According to an exemplary embodiment of the claimed invention, a method of extending a network utilizing the Digital Living Network Alliance (DLNA) protocol is disclosed. The method includes providing a first DLNA network being a local area network (LAN) conforming to the DLNA protocol and a second DLNA network being a LAN conforming to the DLNA protocol. Communication is established between the first DLNA network and the second DLNA network, the first DLNA network and the second DLNA network communicating with each other over a wide area network (WAN). Multimedia content is then output from a digital media server (DMS) of the first DLNA network to a digital media renderer (DMR) or a digital media player (DMP) of the second DLNA network.

It is an advantage that the present invention provides a way for two independent DLNA networks to communicate with one another and share multimedia content with one another. Access can be limited to only those having permission to access a DLNA network.
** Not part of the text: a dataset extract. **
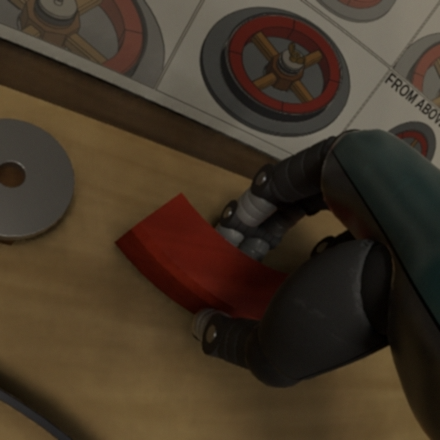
For those who have been granted permission to access a DLNA network, multimedia content from the DLNA network can be accessed from anywhere that the user is able to connect to the DLNA network.

These and other objectives of the present invention will no doubt become obvious to those of ordinary skill in the art after reading the following detailed description of the preferred embodiment that is illustrated in the various figures and drawings.

BRIEF DESCRIPTION OF THE DRAWINGS

FIG. 1 is a block diagram of a multimedia sharing system according to the present invention.

FIG. 2 is a block diagram illustrating the WDLNA protocol stack according to the present invention.

FIG. 3 is a diagram illustrating peer-to-peer connections in the present invention.

FIG. 4 is a diagram of a multimedia content sharing system in which a NAS device having DMS enabled is sharing multimedia content with a mobile phone.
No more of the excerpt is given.